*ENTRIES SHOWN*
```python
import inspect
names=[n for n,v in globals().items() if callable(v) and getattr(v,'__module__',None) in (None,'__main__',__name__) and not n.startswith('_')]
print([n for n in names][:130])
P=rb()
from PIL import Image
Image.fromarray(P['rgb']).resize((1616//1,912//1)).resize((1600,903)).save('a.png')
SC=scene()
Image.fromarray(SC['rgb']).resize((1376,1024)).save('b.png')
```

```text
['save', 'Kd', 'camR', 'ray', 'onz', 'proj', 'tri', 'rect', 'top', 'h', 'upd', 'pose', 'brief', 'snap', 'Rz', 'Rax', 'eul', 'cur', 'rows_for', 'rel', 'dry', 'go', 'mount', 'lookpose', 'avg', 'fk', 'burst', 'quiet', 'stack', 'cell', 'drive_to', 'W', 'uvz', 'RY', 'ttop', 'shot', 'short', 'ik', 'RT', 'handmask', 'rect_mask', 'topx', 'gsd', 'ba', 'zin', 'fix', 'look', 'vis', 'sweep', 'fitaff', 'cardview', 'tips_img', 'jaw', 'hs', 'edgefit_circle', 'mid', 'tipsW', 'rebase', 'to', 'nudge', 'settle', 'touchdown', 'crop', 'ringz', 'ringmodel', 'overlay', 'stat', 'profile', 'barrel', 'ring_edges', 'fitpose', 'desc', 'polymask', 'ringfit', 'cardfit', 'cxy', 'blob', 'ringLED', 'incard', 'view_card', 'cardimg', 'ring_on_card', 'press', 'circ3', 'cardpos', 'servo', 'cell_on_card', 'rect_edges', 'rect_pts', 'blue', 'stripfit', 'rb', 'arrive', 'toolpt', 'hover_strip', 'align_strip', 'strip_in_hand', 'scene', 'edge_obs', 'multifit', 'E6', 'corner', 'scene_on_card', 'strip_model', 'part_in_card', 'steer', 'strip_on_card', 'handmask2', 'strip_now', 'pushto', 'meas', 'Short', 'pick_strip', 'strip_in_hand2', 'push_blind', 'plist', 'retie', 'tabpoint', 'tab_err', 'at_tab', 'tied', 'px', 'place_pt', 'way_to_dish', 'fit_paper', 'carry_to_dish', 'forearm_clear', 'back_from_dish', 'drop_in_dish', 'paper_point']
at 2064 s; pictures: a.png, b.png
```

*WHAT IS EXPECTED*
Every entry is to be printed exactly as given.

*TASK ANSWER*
```python
import inspect
names=[n for n,v in globals().items() if callable(v) and getattr(v,'__module__',None) in (None,'__main__',__name__) and not n.startswith('_')]
print([n for n in names][:130])
P=rb()
from PIL import Image
Image.fromarray(P['rgb']).resize((1616//1,912//1)).resize((1600,903)).save('a.png')
SC=scene()
Image.fromarray(SC['rgb']).resize((1376,1024)).save('b.png')
```

```text
['save', 'Kd', 'camR', 'ray', 'onz', 'proj', 'tri', 'rect', 'top', 'h', 'upd', 'pose', 'brief', 'snap', 'Rz', 'Rax', 'eul', 'cur', 'rows_for', 'rel', 'dry', 'go', 'mount', 'lookpose', 'avg', 'fk', 'burst', 'quiet', 'stack', 'cell', 'drive_to', 'W', 'uvz', 'RY', 'ttop', 'shot', 'short', 'ik', 'RT', 'handmask', 'rect_mask', 'topx', 'gsd', 'ba', 'zin', 'fix', 'look', 'vis', 'sweep', 'fitaff', 'cardview', 'tips_img', 'jaw', 'hs', 'edgefit_circle', 'mid', 'tipsW', 'rebase', 'to', 'nudge', 'settle', 'touchdown', 'crop', 'ringz', 'ringmodel', 'overlay', 'stat', 'profile', 'barrel', 'ring_edges', 'fitpose', 'desc', 'polymask', 'ringfit', 'cardfit', 'cxy', 'blob', 'ringLED', 'incard', 'view_card', 'cardimg', 'ring_on_card', 'press', 'circ3', 'cardpos', 'servo', 'cell_on_card', 'rect_edges', 'rect_pts', 'blue', 'stripfit', 'rb', 'arrive', 'toolpt', 'hover_strip', 'align_strip', 'strip_in_hand', 'scene', 'edge_obs', 'multifit', 'E6', 'corner', 'scene_on_card', 'strip_model', 'part_in_card', 'steer', 'strip_on_card', 'handmask2', 'strip_now', 'pushto', 'meas', 'Short', 'pick_strip', 'strip_in_hand2', 'push_blind', 'plist', 'retie', 'tabpoint', 'tab_err', 'at_tab', 'tied', 'px', 'place_pt', 'way_to_dish', 'fit_paper', 'carry_to_dish', 'forearm_clear', 'back_from_dish', 'drop_in_dish', 'paper_point']
at 2064 s; pictures: a.png, b.png
```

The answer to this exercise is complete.